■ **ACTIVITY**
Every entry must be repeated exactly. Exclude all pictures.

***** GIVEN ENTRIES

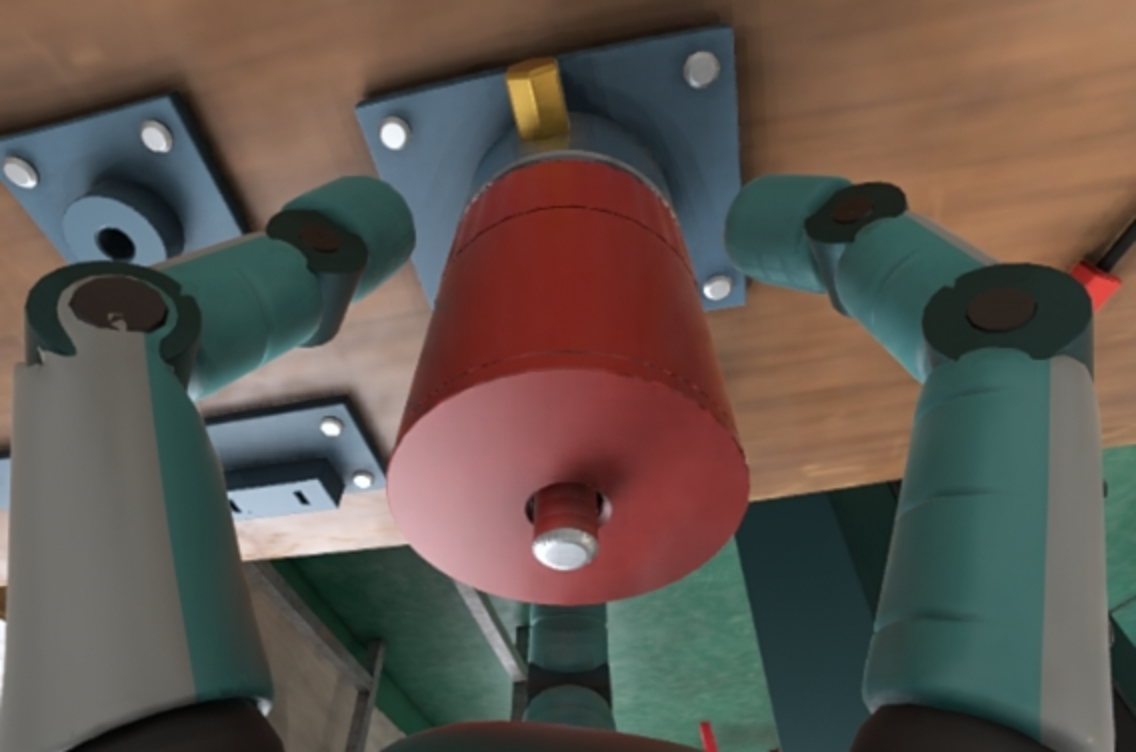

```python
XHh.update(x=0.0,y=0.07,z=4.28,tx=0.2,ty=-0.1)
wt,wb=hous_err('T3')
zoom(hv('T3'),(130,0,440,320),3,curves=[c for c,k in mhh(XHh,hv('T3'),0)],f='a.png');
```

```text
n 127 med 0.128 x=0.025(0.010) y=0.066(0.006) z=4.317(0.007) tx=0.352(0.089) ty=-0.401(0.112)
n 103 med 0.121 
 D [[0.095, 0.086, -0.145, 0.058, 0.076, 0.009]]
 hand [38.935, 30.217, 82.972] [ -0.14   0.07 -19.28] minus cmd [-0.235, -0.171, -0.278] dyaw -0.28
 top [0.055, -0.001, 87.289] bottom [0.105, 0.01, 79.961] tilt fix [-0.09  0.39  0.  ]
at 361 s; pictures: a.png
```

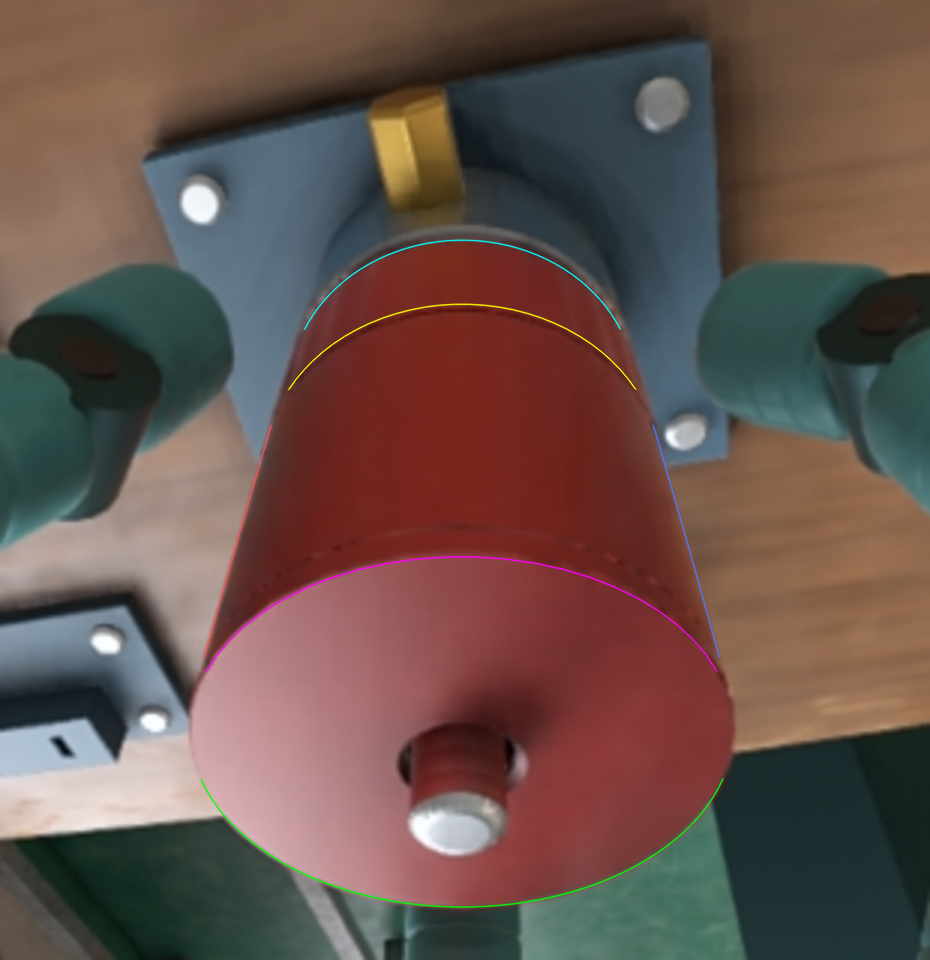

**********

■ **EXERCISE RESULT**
```python
XHh.update(x=0.0,y=0.07,z=4.28,tx=0.2,ty=-0.1)
wt,wb=hous_err('T3')
zoom(hv('T3'),(130,0,440,320),3,curves=[c for c,k in mhh(XHh,hv('T3'),0)],f='a.png');
```

```text
n 127 med 0.128 x=0.025(0.010) y=0.066(0.006) z=4.317(0.007) tx=0.352(0.089) ty=-0.401(0.112)
n 103 med 0.121 
 D [[0.095, 0.086, -0.145, 0.058, 0.076, 0.009]]
 hand [38.935, 30.217, 82.972] [ -0.14   0.07 -19.28] minus cmd [-0.235, -0.171, -0.278] dyaw -0.28
 top [0.055, -0.001, 87.289] bottom [0.105, 0.01, 79.961] tilt fix [-0.09  0.39  0.  ]
at 361 s; pictures: a.png
```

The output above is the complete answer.